Juliana Domingos de Lima De Ecoa, em São Paulo Iude Richele/Divulgação

A garra da menina estudiosa do bairro do Limão, na zona norte de São Paulo, universitária prounista que se formou médica, conquistou o Brasil no BBB20. Em uma edição histórica, em que o reality voltou a mobilizar uma grande audiência e debateu pautas sociais, com destaque para o feminismo, o público escolheu a anestesiologista Thelma Assis, uma mulher negra, como vencedora.

Desde então, Thelminha passou a influenciadora e apresentadora, atuou na crise do oxigênio ocorrida no início do ano em Manaus e lançou o livro "Querer, poder, vencer", em que narra sua trajetória para "inspirar aqueles que estão no corre do dia a dia", pessoas que, como ela, lutam contra os obstáculos de uma sociedade desigual.

A Ecoa, ela falou sobre a importância da educação e das políticas de inclusão educacional em sua trajetória, da responsabilidade de falar com milhões e dos debates que tomaram conta das últimas edições do BBB.

Ecoa - O que te fez querer contar sua história em livro? Quem você gostaria de inspirar?

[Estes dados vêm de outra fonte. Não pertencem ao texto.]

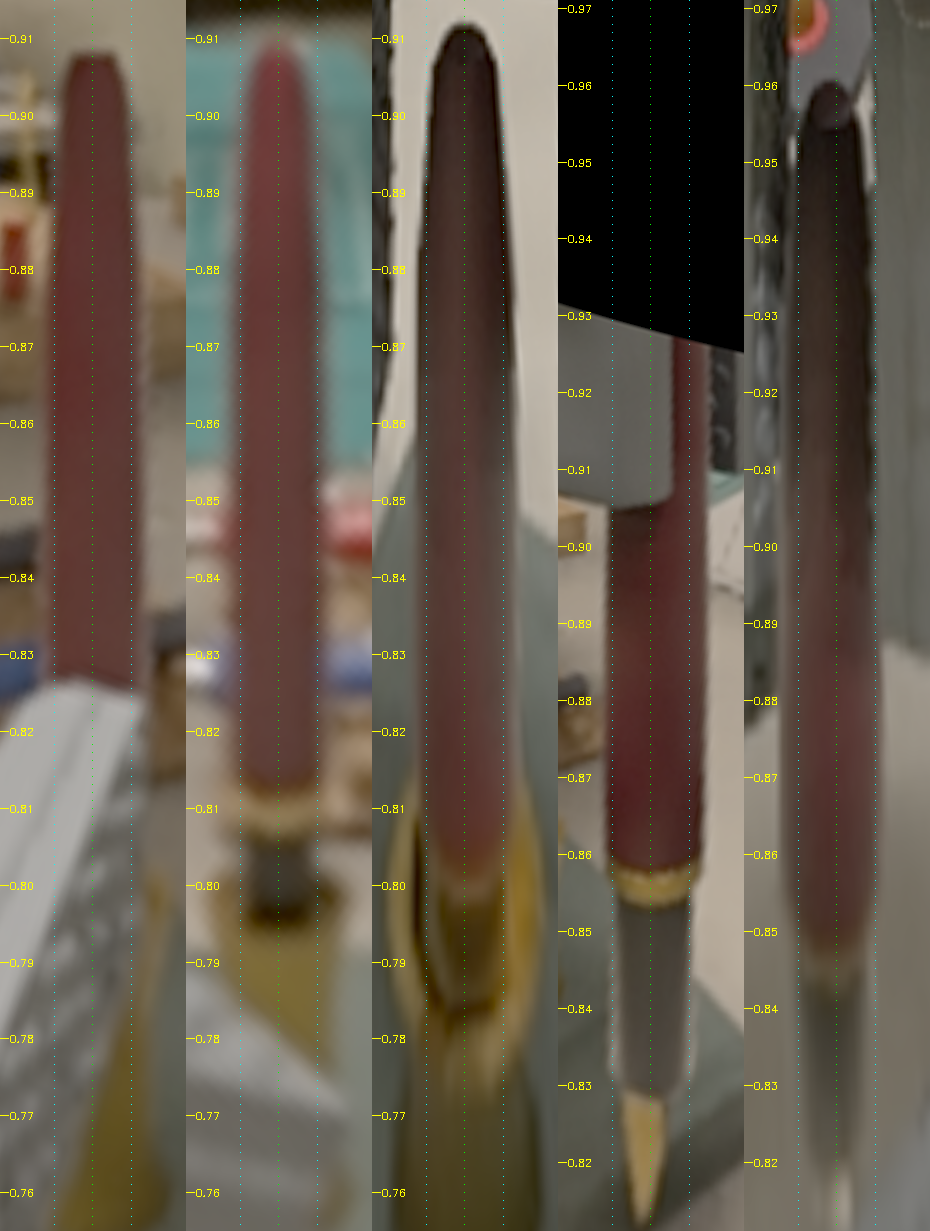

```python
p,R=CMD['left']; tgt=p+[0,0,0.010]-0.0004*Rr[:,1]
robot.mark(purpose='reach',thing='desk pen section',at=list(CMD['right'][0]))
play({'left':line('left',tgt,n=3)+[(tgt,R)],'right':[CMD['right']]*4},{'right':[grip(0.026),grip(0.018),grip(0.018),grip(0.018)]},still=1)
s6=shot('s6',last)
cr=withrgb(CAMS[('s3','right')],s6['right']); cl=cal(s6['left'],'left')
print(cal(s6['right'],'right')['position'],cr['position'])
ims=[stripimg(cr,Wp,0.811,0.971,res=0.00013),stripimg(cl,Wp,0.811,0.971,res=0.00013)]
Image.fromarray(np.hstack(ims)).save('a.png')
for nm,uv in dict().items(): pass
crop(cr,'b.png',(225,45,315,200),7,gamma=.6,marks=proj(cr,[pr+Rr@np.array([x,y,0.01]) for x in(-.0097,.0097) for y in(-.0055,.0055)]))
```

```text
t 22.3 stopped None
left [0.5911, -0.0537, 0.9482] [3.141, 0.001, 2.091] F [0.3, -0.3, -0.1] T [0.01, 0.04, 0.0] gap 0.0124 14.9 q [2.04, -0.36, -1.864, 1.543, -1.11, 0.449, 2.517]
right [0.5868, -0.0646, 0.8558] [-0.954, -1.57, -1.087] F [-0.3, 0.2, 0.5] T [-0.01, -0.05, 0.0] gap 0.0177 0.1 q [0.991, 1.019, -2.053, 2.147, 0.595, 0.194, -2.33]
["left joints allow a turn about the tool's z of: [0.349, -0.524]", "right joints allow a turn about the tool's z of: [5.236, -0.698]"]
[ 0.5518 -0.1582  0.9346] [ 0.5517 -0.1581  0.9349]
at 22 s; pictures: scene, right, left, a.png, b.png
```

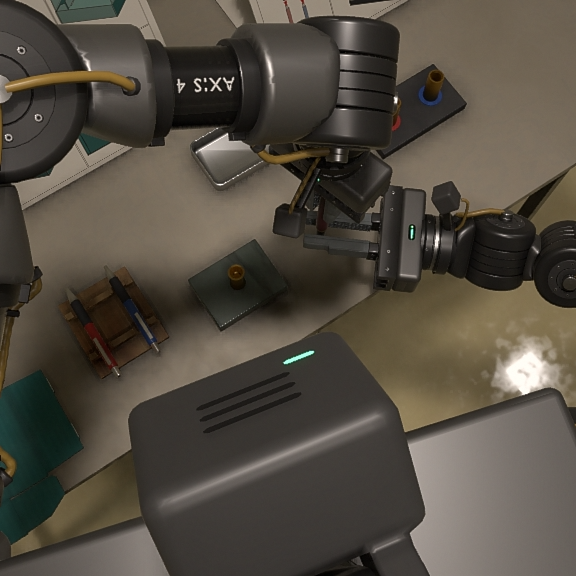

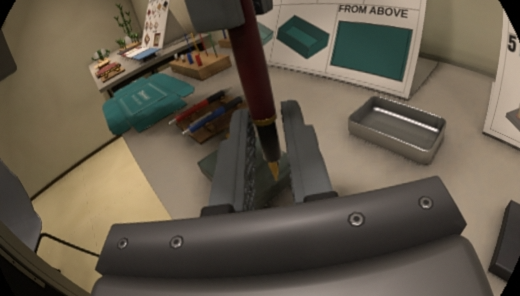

Thelma Assis - Colocar minha história no livro fazia parte da minha lista de sonhos, só que não era para agora. Conversando com o Manoel Soares, que é um grande amigo e apresentador do É de Casa, ele falou que a minha história poderia inspirar muitas mulheres, porque é a história de muitas brasileiras também.

A gente vive num país extremamente desigual, onde a maioria das pessoas é preta. Morei na periferia de São Paulo durante muitos anos, nem sempre tive acesso a um ensino de qualidade. Só nessa fala já tem várias pessoas que podem se identificar comigo.

A educação teve papel fundamental para mudar minha vida de forma positiva, e a gente sabe que o caminho é muito difícil, os empecilhos vão surgir. Meu livro tem a intenção de tocar essas pessoas que estão aí no corre do dia a dia para que sirva de incentivo e inspiração.

Sergio Coser Dantas Silva/Divulgação Sergio Coser Dantas Silva/Divulgação

Como os programas de inclusão contribuíram para que você realizasse o sonho de ser médica?

Sempre fui muito estudiosa, mas infelizmente não tive acesso a um ensino de qualidade durante cem por cento da minha formação. É um sistema extremamente desigual e a gente só percebe essa lacuna na hora que quer acessar a universidade. Eu era estudiosa a ponto de achar que o vestibular ia ser só mais uma prova, que eu ia sentar, estudar e ir bem como eu fazia na escola. Mas escolhi uma profissão que tem o vestibular mais concorrido e existe uma defasagem imensa.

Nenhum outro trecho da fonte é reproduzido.